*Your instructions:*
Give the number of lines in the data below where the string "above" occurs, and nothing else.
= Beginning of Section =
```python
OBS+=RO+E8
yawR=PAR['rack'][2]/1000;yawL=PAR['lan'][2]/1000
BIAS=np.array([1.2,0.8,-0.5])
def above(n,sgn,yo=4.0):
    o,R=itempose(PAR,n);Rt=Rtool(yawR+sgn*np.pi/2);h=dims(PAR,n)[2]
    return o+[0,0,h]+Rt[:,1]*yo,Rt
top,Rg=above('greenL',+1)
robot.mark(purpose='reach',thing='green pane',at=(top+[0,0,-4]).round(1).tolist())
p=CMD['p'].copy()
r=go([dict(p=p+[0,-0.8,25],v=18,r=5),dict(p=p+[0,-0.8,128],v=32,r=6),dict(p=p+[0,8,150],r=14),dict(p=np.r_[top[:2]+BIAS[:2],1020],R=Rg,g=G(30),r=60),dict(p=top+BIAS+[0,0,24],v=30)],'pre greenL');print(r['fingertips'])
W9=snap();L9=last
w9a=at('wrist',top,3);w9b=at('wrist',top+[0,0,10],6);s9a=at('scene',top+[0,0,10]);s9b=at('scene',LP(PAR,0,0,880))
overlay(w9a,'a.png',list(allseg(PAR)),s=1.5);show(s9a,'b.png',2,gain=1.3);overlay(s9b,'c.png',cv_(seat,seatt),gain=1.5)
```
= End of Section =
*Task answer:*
2